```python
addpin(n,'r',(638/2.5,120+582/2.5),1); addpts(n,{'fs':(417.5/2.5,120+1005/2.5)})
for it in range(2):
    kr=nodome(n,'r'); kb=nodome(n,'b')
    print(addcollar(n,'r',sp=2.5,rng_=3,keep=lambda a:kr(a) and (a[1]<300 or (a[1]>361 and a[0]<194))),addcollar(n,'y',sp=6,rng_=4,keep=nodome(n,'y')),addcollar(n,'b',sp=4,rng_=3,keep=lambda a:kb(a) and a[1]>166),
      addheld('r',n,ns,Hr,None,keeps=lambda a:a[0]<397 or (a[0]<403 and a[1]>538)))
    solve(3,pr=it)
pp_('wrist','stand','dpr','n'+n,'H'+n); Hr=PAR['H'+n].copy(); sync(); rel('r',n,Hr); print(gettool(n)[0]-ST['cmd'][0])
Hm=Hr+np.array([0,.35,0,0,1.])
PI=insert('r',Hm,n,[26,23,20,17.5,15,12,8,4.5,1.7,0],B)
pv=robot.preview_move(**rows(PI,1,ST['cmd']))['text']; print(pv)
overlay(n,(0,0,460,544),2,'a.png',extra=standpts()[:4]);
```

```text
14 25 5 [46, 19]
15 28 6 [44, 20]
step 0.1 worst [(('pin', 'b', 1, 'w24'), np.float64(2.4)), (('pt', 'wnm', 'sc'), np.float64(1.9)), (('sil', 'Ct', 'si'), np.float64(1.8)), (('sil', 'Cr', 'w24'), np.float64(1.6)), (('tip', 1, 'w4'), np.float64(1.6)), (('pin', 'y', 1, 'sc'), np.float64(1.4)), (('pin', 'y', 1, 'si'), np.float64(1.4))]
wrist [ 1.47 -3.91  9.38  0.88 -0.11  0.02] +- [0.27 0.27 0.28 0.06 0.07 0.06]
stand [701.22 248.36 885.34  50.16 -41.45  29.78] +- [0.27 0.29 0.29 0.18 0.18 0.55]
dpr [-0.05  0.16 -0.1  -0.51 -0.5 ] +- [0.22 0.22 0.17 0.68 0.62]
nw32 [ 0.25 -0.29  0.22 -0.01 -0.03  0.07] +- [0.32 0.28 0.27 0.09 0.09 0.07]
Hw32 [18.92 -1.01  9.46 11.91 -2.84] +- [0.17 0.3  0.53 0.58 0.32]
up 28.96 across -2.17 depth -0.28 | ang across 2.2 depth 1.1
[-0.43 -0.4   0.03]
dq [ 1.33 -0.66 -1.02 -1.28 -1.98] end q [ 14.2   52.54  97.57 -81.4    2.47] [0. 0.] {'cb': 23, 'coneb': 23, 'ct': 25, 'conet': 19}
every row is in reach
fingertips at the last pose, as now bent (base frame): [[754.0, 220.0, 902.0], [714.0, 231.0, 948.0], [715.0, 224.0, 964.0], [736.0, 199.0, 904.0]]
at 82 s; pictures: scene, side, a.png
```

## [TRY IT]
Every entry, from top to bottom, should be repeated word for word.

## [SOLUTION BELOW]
```python
addpin(n,'r',(638/2.5,120+582/2.5),1); addpts(n,{'fs':(417.5/2.5,120+1005/2.5)})
for it in range(2):
    kr=nodome(n,'r'); kb=nodome(n,'b')
    print(addcollar(n,'r',sp=2.5,rng_=3,keep=lambda a:kr(a) and (a[1]<300 or (a[1]>361 and a[0]<194))),addcollar(n,'y',sp=6,rng_=4,keep=nodome(n,'y')),addcollar(n,'b',sp=4,rng_=3,keep=lambda a:kb(a) and a[1]>166),
      addheld('r',n,ns,Hr,None,keeps=lambda a:a[0]<397 or (a[0]<403 and a[1]>538)))
    solve(3,pr=it)
pp_('wrist','stand','dpr','n'+n,'H'+n); Hr=PAR['H'+n].copy(); sync(); rel('r',n,Hr); print(gettool(n)[0]-ST['cmd'][0])
Hm=Hr+np.array([0,.35,0,0,1.])
PI=insert('r',Hm,n,[26,23,20,17.5,15,12,8,4.5,1.7,0],B)
pv=robot.preview_move(**rows(PI,1,ST['cmd']))['text']; print(pv)
overlay(n,(0,0,460,544),2,'a.png',extra=standpts()[:4]);
```

```text
14 25 5 [46, 19]
15 28 6 [44, 20]
step 0.1 worst [(('pin', 'b', 1, 'w24'), np.float64(2.4)), (('pt', 'wnm', 'sc'), np.float64(1.9)), (('sil', 'Ct', 'si'), np.float64(1.8)), (('sil', 'Cr', 'w24'), np.float64(1.6)), (('tip', 1, 'w4'), np.float64(1.6)), (('pin', 'y', 1, 'sc'), np.float64(1.4)), (('pin', 'y', 1, 'si'), np.float64(1.4))]
wrist [ 1.47 -3.91  9.38  0.88 -0.11  0.02] +- [0.27 0.27 0.28 0.06 0.07 0.06]
stand [701.22 248.36 885.34  50.16 -41.45  29.78] +- [0.27 0.29 0.29 0.18 0.18 0.55]
dpr [-0.05  0.16 -0.1  -0.51 -0.5 ] +- [0.22 0.22 0.17 0.68 0.62]
nw32 [ 0.25 -0.29  0.22 -0.01 -0.03  0.07] +- [0.32 0.28 0.27 0.09 0.09 0.07]
Hw32 [18.92 -1.01  9.46 11.91 -2.84] +- [0.17 0.3  0.53 0.58 0.32]
up 28.96 across -2.17 depth -0.28 | ang across 2.2 depth 1.1
[-0.43 -0.4   0.03]
dq [ 1.33 -0.66 -1.02 -1.28 -1.98] end q [ 14.2   52.54  97.57 -81.4    2.47] [0. 0.] {'cb': 23, 'coneb': 23, 'ct': 25, 'conet': 19}
every row is in reach
fingertips at the last pose, as now bent (base frame): [[754.0, 220.0, 902.0], [714.0, 231.0, 948.0], [715.0, 224.0, 964.0], [736.0, 199.0, 904.0]]
at 82 s; pictures: scene, side, a.png
```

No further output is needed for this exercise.